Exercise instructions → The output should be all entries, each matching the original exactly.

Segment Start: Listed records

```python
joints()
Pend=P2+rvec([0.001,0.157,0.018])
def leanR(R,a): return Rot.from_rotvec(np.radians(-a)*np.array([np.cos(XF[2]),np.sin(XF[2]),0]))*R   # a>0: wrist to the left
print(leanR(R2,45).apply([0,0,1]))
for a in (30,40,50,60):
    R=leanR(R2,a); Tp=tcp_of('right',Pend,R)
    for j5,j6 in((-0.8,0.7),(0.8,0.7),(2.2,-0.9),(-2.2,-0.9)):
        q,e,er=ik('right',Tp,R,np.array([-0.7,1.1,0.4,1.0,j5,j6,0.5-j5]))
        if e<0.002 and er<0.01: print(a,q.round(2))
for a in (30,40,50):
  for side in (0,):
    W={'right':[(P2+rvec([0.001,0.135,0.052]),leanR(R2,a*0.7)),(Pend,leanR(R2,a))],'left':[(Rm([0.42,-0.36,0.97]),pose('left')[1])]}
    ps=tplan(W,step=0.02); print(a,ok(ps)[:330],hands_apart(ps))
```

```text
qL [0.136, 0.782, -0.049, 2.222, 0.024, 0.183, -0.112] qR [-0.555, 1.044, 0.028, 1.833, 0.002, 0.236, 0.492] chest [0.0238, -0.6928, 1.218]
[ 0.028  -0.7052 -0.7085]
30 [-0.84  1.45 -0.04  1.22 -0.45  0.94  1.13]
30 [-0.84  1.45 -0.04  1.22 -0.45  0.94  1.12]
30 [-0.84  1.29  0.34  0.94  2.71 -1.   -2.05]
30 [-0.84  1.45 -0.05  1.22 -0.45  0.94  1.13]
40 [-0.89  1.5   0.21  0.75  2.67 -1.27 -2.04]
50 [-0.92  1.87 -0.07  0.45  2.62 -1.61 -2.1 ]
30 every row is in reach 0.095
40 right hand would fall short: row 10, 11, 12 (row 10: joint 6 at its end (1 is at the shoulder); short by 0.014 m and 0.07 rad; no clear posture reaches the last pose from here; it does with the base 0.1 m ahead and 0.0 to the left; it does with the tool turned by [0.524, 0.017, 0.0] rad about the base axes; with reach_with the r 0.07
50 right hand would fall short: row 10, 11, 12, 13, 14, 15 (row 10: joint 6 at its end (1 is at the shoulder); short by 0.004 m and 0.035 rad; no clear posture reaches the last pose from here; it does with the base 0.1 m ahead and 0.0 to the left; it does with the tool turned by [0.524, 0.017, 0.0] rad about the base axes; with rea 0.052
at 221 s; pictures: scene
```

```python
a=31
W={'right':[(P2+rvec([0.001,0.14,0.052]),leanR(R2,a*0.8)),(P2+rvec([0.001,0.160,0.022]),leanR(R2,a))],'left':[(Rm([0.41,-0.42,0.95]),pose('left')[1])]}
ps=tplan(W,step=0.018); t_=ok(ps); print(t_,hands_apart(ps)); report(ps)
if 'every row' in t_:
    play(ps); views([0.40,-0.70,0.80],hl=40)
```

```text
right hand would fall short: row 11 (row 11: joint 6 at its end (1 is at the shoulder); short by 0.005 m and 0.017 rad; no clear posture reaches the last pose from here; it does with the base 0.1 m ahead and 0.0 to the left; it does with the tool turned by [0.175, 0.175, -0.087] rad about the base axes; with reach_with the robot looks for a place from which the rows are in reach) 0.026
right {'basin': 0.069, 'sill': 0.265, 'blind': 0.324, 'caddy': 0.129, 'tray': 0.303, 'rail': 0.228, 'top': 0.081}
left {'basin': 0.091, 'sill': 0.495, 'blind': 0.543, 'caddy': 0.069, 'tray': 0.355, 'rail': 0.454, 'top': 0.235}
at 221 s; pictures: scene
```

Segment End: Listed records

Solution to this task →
```python
joints()
Pend=P2+rvec([0.001,0.157,0.018])
def leanR(R,a): return Rot.from_rotvec(np.radians(-a)*np.array([np.cos(XF[2]),np.sin(XF[2]),0]))*R   # a>0: wrist to the left
print(leanR(R2,45).apply([0,0,1]))
for a in (30,40,50,60):
    R=leanR(R2,a); Tp=tcp_of('right',Pend,R)
    for j5,j6 in((-0.8,0.7),(0.8,0.7),(2.2,-0.9),(-2.2,-0.9)):
        q,e,er=ik('right',Tp,R,np.array([-0.7,1.1,0.4,1.0,j5,j6,0.5-j5]))
        if e<0.002 and er<0.01: print(a,q.round(2))
for a in (30,40,50):
  for side in (0,):
    W={'right':[(P2+rvec([0.001,0.135,0.052]),leanR(R2,a*0.7)),(Pend,leanR(R2,a))],'left':[(Rm([0.42,-0.36,0.97]),pose('left')[1])]}
    ps=tplan(W,step=0.02); print(a,ok(ps)[:330],hands_apart(ps))
```

```text
qL [0.136, 0.782, -0.049, 2.222, 0.024, 0.183, -0.112] qR [-0.555, 1.044, 0.028, 1.833, 0.002, 0.236, 0.492] chest [0.0238, -0.6928, 1.218]
[ 0.028  -0.7052 -0.7085]
30 [-0.84  1.45 -0.04  1.22 -0.45  0.94  1.13]
30 [-0.84  1.45 -0.04  1.22 -0.45  0.94  1.12]
30 [-0.84  1.29  0.34  0.94  2.71 -1.   -2.05]
30 [-0.84  1.45 -0.05  1.22 -0.45  0.94  1.13]
40 [-0.89  1.5   0.21  0.75  2.67 -1.27 -2.04]
50 [-0.92  1.87 -0.07  0.45  2.62 -1.61 -2.1 ]
30 every row is in reach 0.095
40 right hand would fall short: row 10, 11, 12 (row 10: joint 6 at its end (1 is at the shoulder); short by 0.014 m and 0.07 rad; no clear posture reaches the last pose from here; it does with the base 0.1 m ahead and 0.0 to the left; it does with the tool turned by [0.524, 0.017, 0.0] rad about the base axes; with reach_with the r 0.07
50 right hand would fall short: row 10, 11, 12, 13, 14, 15 (row 10: joint 6 at its end (1 is at the shoulder); short by 0.004 m and 0.035 rad; no clear posture reaches the last pose from here; it does with the base 0.1 m ahead and 0.0 to the left; it does with the tool turned by [0.524, 0.017, 0.0] rad about the base axes; with rea 0.052
at 221 s; pictures: scene
```

```python
a=31
W={'right':[(P2+rvec([0.001,0.14,0.052]),leanR(R2,a*0.8)),(P2+rvec([0.001,0.160,0.022]),leanR(R2,a))],'left':[(Rm([0.41,-0.42,0.95]),pose('left')[1])]}
ps=tplan(W,step=0.018); t_=ok(ps); print(t_,hands_apart(ps)); report(ps)
if 'every row' in t_:
    play(ps); views([0.40,-0.70,0.80],hl=40)
```

```text
right hand would fall short: row 11 (row 11: joint 6 at its end (1 is at the shoulder); short by 0.005 m and 0.017 rad; no clear posture reaches the last pose from here; it does with the base 0.1 m ahead and 0.0 to the left; it does with the tool turned by [0.175, 0.175, -0.087] rad about the base axes; with reach_with the robot looks for a place from which the rows are in reach) 0.026
right {'basin': 0.069, 'sill': 0.265, 'blind': 0.324, 'caddy': 0.129, 'tray': 0.303, 'rail': 0.228, 'top': 0.081}
left {'basin': 0.091, 'sill': 0.495, 'blind': 0.543, 'caddy': 0.069, 'tray': 0.355, 'rail': 0.454, 'top': 0.235}
at 221 s; pictures: scene
```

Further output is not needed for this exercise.